Faticosamente la nostra Bella Addormentata va in autoanalisi, acquista coscienza di sè ed inizia lentamente a rialzarsi: nel 2003 prende fiato attraverso l'intesa con le principali banche creditrici e con il successivo incontro a New York con i vertici GM; lì si parla di put da esercitare o meno e di eventuale accordo per non esercitarlo; sarà quest'ultima la scelta operata da GM che dovrà poi gratificare profumatamente Fiat per la rinunzia a tale diritto; nel 2005 Fiat svincola GM, incassa e riconquista l'indipendenza.

L'azione Fiat, dai minimi storici del 2000, riacquista valore tanto da essere giudicata dall'analista "automotive" Rob Golding (vedi ricerca per just-auto.com) la migliore, a livello mondiale, nel periodo marzo 2006 - marzo 2007, circostanza peraltro sottolineata con giusto compiacimento da Marchionne in alcune interviste di questi giorni "...se fossero rimaste tutte (le banche ndr.) adesso avrebbero il doppio ed oltre del capitale investito. I loro 3 miliardi oggi ne valgono quasi 7" e ancora "Fiat vale in borsa 28,5 miliardi di euro" (LA STAMPA 4/7/07).

Questa, in tre parole tre che certo non rendono giustizia al Management, è la storia del rilancio Fiat, giocato da una parte nei salotti e nelle stanze dei bottoni dell'alta finanza e dall'altra in fabbrica, grazie ad un forte e talvolta traumatico ricambio generazionale, al rinnovamento del modus pensandi e di quello operandi.

Una riorganizzazione profonda per arrivare ad un vero lavoro di Gruppo basato sulla condivisione degli obbiettivi è stata la sfida più importante che, a livello gestionale interno, ha dovuto affrontare e vincere Marchionne, un uomo che pensa ed agisce differente, che preferisce lo Steve Jobs di Apple al Bill Gates di Windows (LA STAMPA 4/7/07).

Questo mutato clima aziendale ha portato al rinnovamento - a livello di Gruppo - della gamma ed al varo di programmi per il futuro evidentemente graditi al mercato.

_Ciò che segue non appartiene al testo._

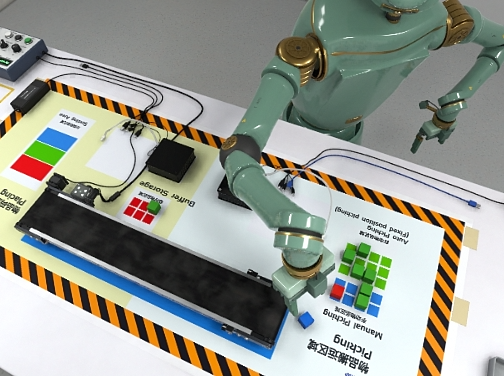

In tale contesto si inquadra, dopo il lancio della Croma ed i successi della Grande Punto e della nuova Bravo, l'arrivo della nuova 500 - l'iPod aziendale, come la definisce Marchionne - attorno al cui lancio si è creato un clima di attesa caratterizzato da sapienti indiscrezioni, anticipazioni grafiche e fotografiche, forum e così via.

Questa vettura assume per Fiat un significato del tutto particolare, sia per il testimone ereditato dalla sua omonima antenata, che tanta importanza ha avuto nel motorizzare l'Italia alla fine degli anni anni '50, e sia perchè la sua presentazione coincide con quello che, in questo particolare momento della vita aziendale, sembra essere l'inizio dell'effettivo rilancio del Marchio.